Bellovedere 2020: La Valentina's Ultimate Expression

27 September 2025 · 2 min read

Wine Review

Pouring a bottle of Bellovedere 2020 feels like leafing through La Valentina’s family archive. Deep ruby with garnet edges, a nose that refuses to give up everything in one sip. This is not a Montepulciano d’Abruzzo for weeknight pasta.
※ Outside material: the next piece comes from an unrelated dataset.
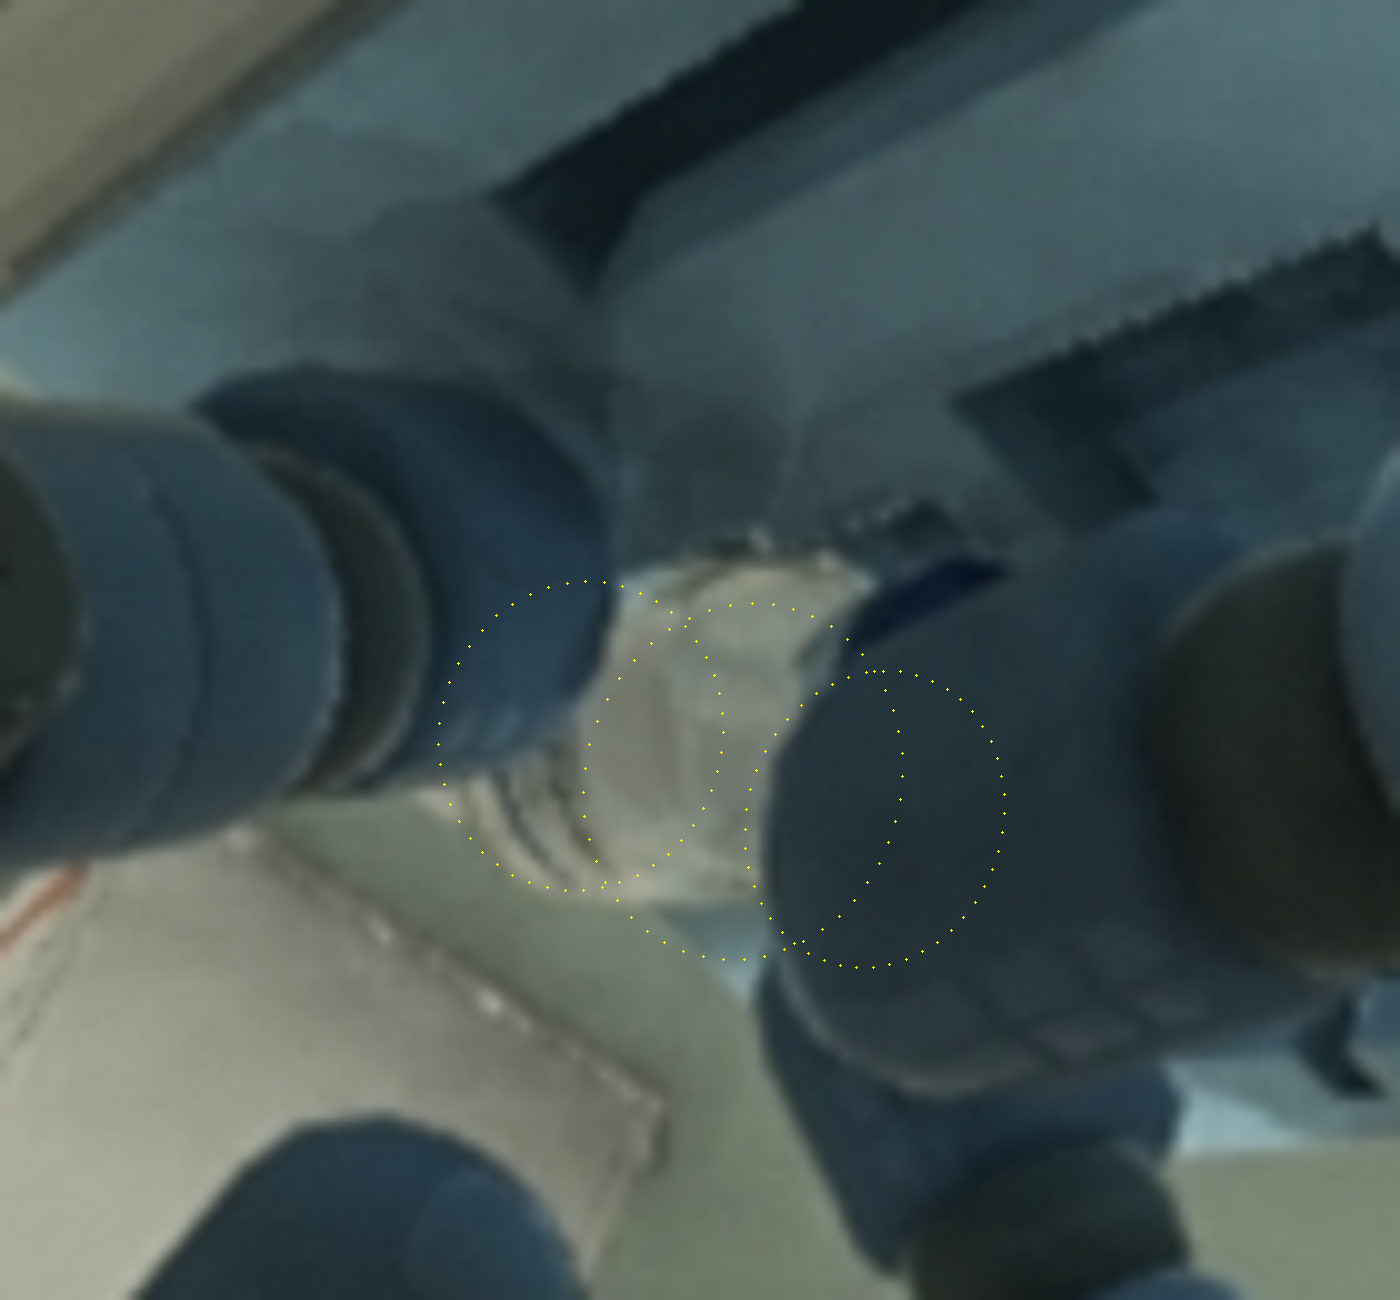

La Valentina only bottles this cuvée when the year cooperates. 2020 did. Harvest arrived in late October, with phenolic ripeness and sugar-acid balance landing in the same window.

The vineyard

Two hectares in Spoltore, 200 metres up, facing south to southwest. Vines planted in 1977 and trained in the traditional Pergola Abruzzese. Yields drop to 40 hl/ha, modest by regional standards. Annual production: 9,000 bottles.

The name translates as beautiful view. Climb the slope and the case for picking the parcel separately becomes obvious.

In the cellar

  • Hand-harvest into small crates
  • 30-day fermentation in traditional Slavonian oak casks, no stainless tanks
  • 18 months ageing across French oak barriques and tonneaux, the original Slavonian casks and concrete tanks
  • Unfiltered, unfined, bottled on favourable lunar days

Tasting note

Deep, near-opaque ruby with a garnet rim. The nose opens on blackberry and dark cherry, then drifts towards leather, tobacco, earth and Mediterranean herbs. A mineral undertone keeps the whole thing anchored.

The palate’s surprise is its purity. Powerful, yes, but never lumbering. Tannins are polished fine, the velvet mouthfeel carries black fruit, clove and cedar without any single element dominating. The finish keeps shifting for minutes.

At the table

Dry-aged beef, lamb with rosemary, osso buco or wild boar with polenta. For cheese: 24-month Parmigiano-Reggiano or an aged Pecorino from the Apennines.

Availability

9,000 bottles of 750ml, 214 magnums, 20 double magnums and 2 imperials. Not a weeknight purchase; cellar candidate, birthday wine, or a deliberate Friday evening.

Bellovedere makes the case that Montepulciano d’Abruzzo belongs alongside top Tuscan and Piedmontese wines. Not by chasing an international style, but by sticking with old vines, indigenous casks and the discipline to simply not bottle Bellovedere in lesser years.